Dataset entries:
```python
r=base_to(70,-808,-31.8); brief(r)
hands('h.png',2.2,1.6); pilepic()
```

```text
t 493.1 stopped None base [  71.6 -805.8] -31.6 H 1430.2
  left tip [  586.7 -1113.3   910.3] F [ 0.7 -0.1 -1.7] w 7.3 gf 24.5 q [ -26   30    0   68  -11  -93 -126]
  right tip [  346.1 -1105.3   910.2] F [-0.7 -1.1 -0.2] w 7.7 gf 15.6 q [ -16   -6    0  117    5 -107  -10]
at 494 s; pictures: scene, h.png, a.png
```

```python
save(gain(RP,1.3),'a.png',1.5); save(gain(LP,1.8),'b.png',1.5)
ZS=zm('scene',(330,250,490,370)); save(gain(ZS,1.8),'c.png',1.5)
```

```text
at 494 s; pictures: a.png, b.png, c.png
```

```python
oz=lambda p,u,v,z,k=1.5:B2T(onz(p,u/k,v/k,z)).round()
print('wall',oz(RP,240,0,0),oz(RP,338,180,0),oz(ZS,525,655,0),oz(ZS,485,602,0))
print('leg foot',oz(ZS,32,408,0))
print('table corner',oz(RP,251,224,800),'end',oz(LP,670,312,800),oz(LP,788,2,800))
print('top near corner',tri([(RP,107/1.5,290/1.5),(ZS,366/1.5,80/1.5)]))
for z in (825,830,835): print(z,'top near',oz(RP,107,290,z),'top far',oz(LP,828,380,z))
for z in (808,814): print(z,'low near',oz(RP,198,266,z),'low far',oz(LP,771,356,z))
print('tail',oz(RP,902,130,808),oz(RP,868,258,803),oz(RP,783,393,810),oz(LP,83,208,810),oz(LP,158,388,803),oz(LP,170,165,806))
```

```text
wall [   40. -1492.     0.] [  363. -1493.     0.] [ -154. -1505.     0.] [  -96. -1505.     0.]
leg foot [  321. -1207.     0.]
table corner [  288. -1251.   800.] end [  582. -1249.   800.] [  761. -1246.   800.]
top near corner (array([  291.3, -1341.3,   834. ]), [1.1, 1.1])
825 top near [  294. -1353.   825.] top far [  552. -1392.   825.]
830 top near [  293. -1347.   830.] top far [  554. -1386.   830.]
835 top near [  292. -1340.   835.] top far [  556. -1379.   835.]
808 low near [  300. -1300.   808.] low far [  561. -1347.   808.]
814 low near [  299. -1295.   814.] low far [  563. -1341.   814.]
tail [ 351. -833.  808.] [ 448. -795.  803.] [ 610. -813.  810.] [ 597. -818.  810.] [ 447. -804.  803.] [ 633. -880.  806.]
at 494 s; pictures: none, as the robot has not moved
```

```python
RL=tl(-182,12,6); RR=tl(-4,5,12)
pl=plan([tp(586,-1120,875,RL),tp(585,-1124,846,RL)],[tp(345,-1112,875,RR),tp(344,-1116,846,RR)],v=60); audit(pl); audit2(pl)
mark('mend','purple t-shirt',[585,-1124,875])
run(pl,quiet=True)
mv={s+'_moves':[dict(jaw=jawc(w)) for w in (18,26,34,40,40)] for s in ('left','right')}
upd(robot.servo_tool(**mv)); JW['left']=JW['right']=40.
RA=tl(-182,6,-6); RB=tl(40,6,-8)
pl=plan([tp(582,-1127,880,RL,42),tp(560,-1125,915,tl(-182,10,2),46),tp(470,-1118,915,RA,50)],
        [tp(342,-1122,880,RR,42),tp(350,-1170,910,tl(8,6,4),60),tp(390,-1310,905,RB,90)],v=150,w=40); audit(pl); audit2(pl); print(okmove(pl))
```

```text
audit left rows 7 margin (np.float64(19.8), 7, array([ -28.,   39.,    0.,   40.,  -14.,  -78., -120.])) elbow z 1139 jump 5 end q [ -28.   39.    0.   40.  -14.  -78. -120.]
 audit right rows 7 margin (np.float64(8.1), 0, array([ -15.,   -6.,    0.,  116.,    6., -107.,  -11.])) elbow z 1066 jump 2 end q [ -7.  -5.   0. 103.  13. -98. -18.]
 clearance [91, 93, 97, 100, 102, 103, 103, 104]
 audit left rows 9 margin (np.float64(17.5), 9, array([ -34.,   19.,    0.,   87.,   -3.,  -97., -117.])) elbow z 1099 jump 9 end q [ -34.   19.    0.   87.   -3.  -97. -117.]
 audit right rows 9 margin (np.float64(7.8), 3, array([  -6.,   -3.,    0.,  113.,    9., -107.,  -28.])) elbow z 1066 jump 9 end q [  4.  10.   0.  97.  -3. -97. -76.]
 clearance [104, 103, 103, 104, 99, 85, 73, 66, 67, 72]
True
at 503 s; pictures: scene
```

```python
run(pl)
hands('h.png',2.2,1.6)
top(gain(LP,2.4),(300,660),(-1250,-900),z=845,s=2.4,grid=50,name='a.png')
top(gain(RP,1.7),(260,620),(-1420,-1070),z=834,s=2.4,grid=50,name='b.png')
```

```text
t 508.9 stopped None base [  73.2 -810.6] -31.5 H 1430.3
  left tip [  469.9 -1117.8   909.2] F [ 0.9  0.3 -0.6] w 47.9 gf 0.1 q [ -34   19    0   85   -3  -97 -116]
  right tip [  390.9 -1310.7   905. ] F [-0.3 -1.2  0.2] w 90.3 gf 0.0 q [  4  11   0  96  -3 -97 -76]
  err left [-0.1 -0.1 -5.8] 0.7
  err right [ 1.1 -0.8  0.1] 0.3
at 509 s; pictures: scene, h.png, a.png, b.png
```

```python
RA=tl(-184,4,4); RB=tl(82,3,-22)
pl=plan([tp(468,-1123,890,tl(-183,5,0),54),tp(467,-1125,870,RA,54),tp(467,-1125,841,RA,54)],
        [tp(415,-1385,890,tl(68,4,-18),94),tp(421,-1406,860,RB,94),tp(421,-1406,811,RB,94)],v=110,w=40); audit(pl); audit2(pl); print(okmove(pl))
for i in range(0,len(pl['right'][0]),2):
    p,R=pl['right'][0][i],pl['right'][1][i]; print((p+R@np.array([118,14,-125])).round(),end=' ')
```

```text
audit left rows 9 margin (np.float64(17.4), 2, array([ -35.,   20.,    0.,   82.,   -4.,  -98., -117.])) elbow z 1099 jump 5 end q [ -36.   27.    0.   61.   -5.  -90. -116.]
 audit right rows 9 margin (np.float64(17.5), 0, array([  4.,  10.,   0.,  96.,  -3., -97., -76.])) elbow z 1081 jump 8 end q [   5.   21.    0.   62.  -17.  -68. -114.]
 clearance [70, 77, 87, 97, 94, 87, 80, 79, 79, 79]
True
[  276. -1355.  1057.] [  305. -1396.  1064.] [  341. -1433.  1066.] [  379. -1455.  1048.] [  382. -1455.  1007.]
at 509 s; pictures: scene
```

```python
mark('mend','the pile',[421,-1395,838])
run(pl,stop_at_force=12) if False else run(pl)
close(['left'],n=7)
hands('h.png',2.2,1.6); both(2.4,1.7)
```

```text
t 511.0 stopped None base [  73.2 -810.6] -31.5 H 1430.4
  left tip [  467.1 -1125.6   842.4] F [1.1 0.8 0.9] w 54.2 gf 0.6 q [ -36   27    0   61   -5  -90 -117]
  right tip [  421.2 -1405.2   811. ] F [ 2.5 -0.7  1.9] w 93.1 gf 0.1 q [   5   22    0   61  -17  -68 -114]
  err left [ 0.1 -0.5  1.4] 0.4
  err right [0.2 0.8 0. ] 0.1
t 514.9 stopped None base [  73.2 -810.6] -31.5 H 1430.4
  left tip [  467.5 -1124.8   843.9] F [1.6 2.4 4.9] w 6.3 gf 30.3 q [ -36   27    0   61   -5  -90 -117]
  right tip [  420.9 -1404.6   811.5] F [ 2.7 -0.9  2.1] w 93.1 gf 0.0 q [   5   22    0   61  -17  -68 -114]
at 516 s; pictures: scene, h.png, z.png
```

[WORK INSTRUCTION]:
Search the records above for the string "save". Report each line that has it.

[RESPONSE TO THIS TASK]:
save(gain(RP,1.3),'a.png',1.5); save(gain(LP,1.8),'b.png',1.5)
ZS=zm('scene',(330,250,490,370)); save(gain(ZS,1.8),'c.png',1.5)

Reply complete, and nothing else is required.